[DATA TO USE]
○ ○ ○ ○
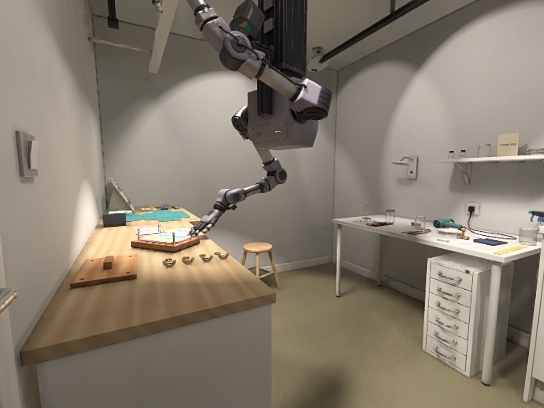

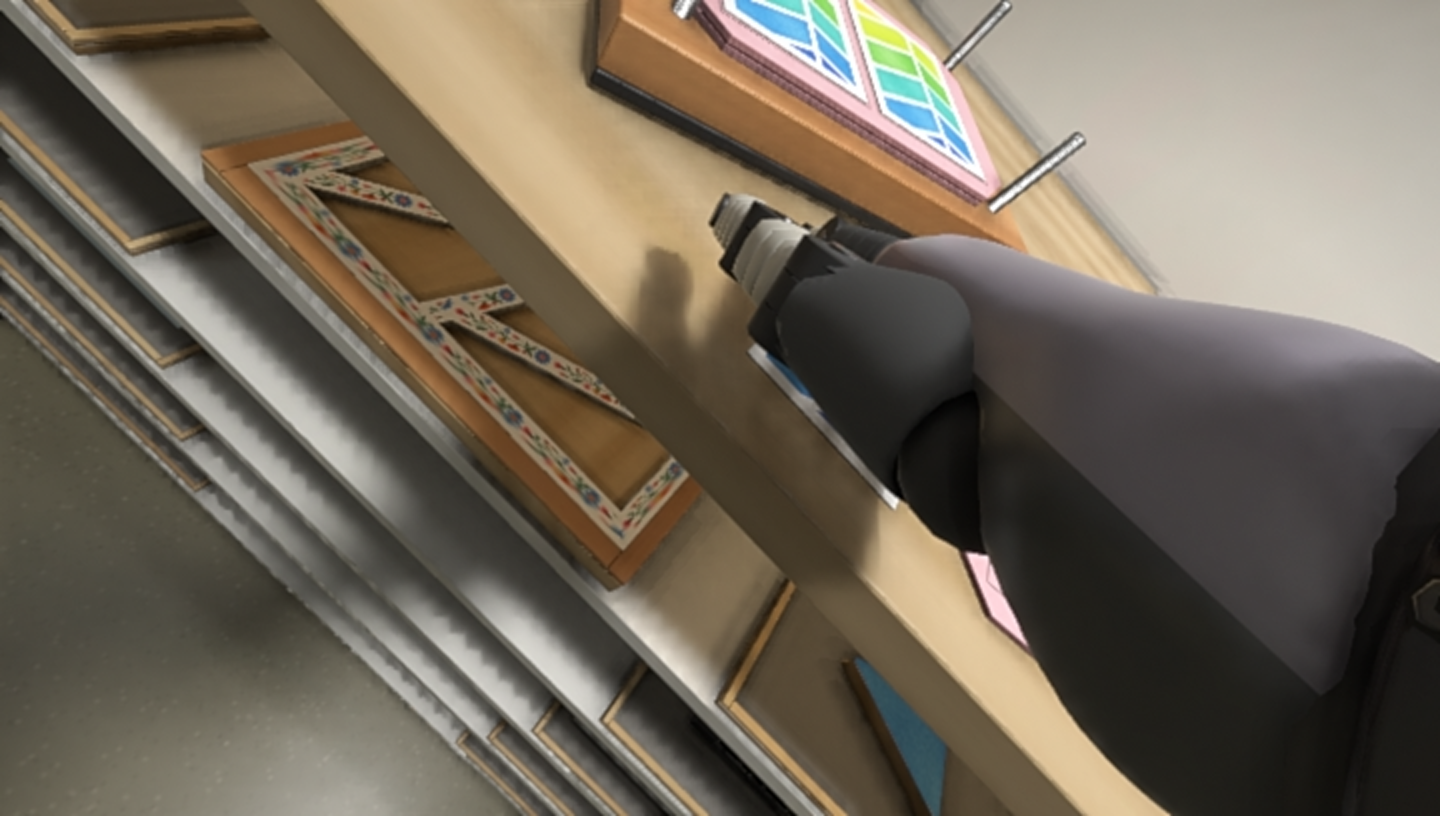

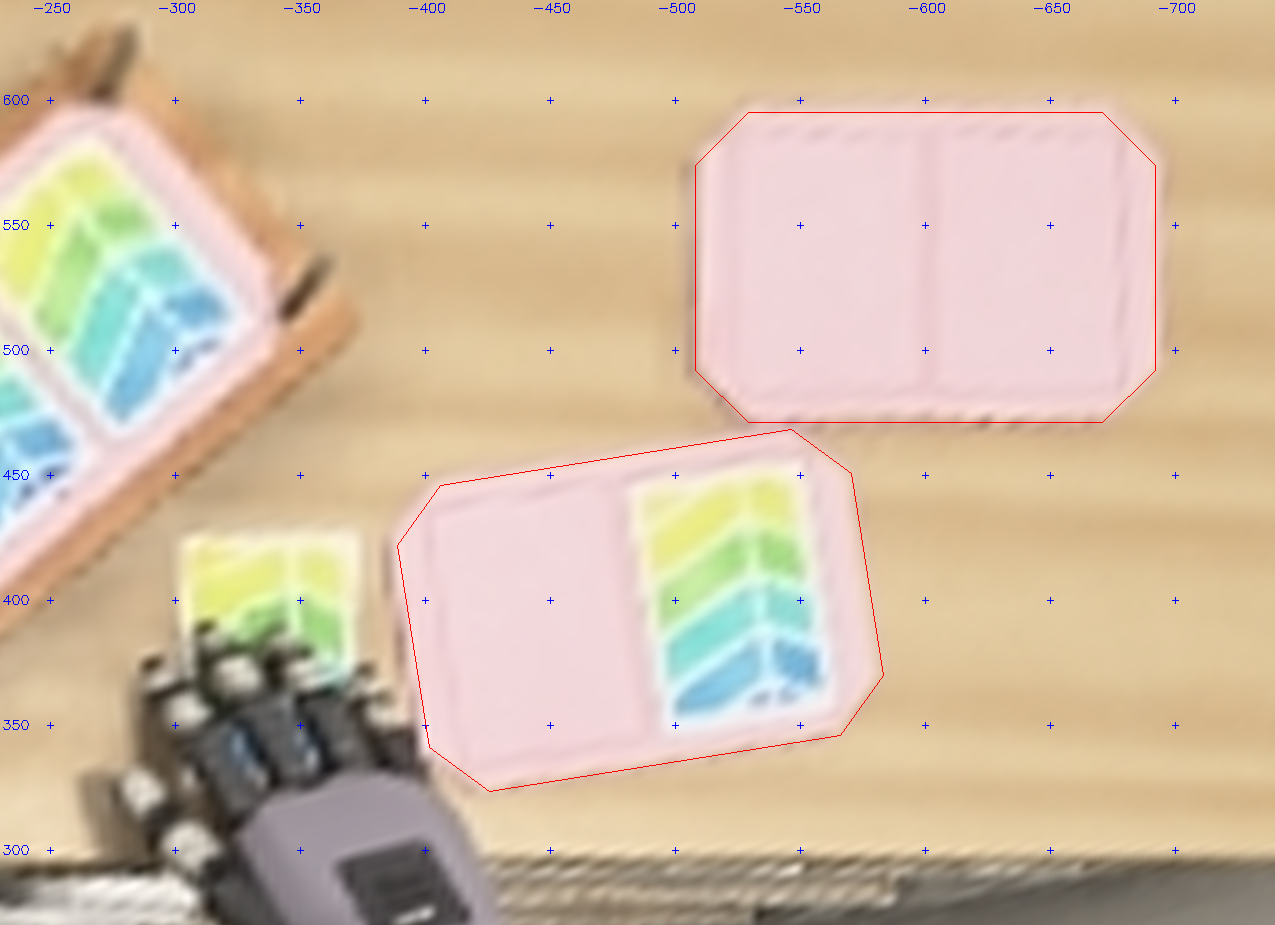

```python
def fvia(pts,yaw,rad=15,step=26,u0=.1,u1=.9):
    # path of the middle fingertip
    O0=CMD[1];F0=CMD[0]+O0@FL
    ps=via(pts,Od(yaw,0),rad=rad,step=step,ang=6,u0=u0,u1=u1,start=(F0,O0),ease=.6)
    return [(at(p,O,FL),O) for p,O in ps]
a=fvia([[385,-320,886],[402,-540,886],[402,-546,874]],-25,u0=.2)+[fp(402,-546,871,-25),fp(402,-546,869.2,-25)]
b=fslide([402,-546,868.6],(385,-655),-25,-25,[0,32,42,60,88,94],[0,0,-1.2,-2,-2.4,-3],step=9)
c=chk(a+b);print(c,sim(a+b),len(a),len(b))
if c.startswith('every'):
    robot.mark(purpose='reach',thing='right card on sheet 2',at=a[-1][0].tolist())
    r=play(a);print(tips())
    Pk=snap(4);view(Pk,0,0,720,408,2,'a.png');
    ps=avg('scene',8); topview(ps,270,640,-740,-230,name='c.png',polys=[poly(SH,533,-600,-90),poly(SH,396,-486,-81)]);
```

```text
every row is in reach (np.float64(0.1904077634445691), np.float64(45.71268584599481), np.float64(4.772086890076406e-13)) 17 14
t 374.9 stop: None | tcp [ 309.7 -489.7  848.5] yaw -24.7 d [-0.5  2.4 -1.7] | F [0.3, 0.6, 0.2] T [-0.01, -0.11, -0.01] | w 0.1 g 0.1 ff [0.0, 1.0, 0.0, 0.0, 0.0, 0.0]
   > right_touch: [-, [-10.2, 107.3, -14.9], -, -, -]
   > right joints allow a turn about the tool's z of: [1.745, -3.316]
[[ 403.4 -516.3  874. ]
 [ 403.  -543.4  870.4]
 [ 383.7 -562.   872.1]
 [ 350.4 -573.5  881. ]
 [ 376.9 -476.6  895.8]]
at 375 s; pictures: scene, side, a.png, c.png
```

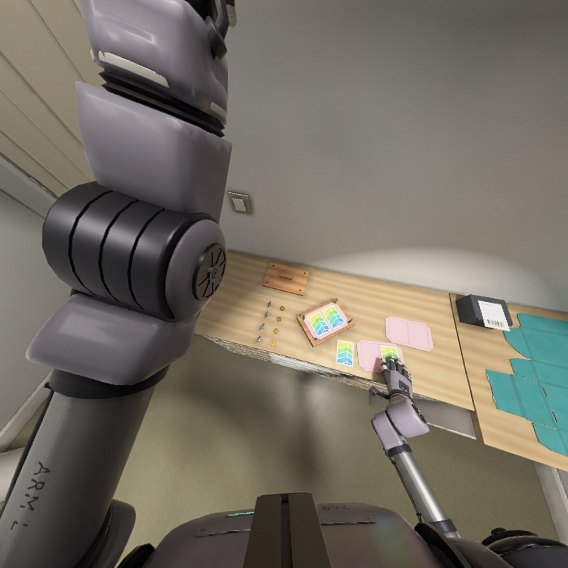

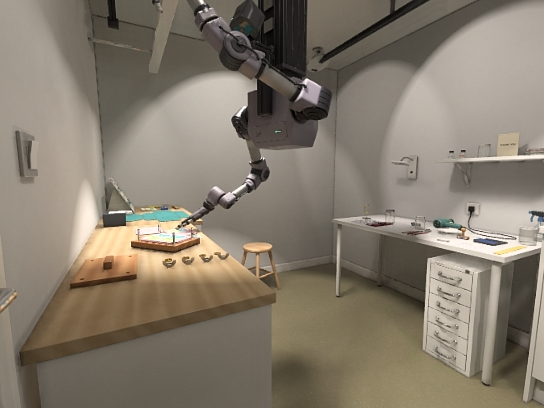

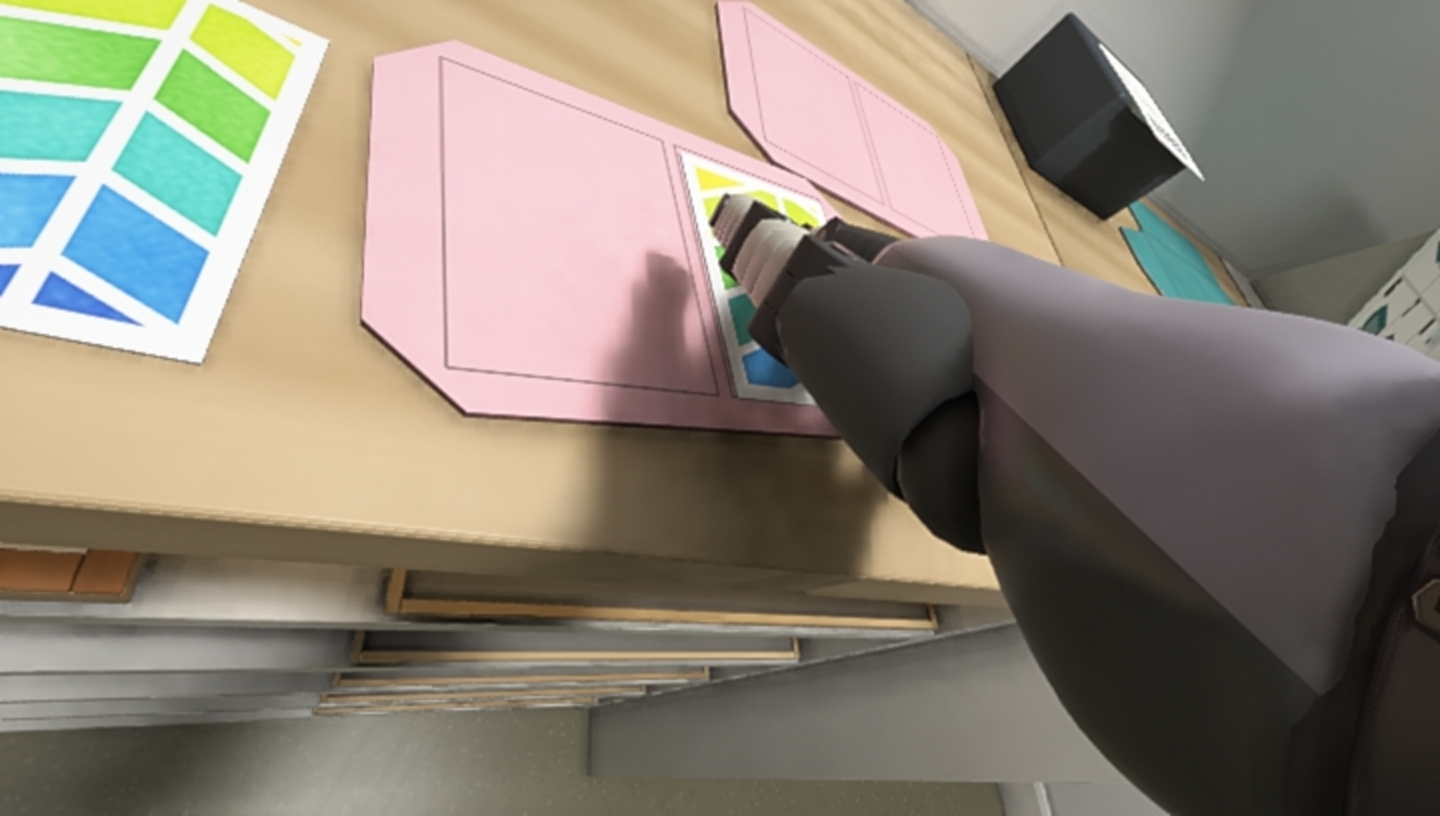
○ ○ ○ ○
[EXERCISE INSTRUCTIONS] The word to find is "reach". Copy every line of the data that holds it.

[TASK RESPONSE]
    robot.mark(purpose='reach',thing='right card on sheet 2',at=a[-1][0].tolist())
every row is in reach (np.float64(0.1904077634445691), np.float64(45.71268584599481), np.float64(4.772086890076406e-13)) 17 14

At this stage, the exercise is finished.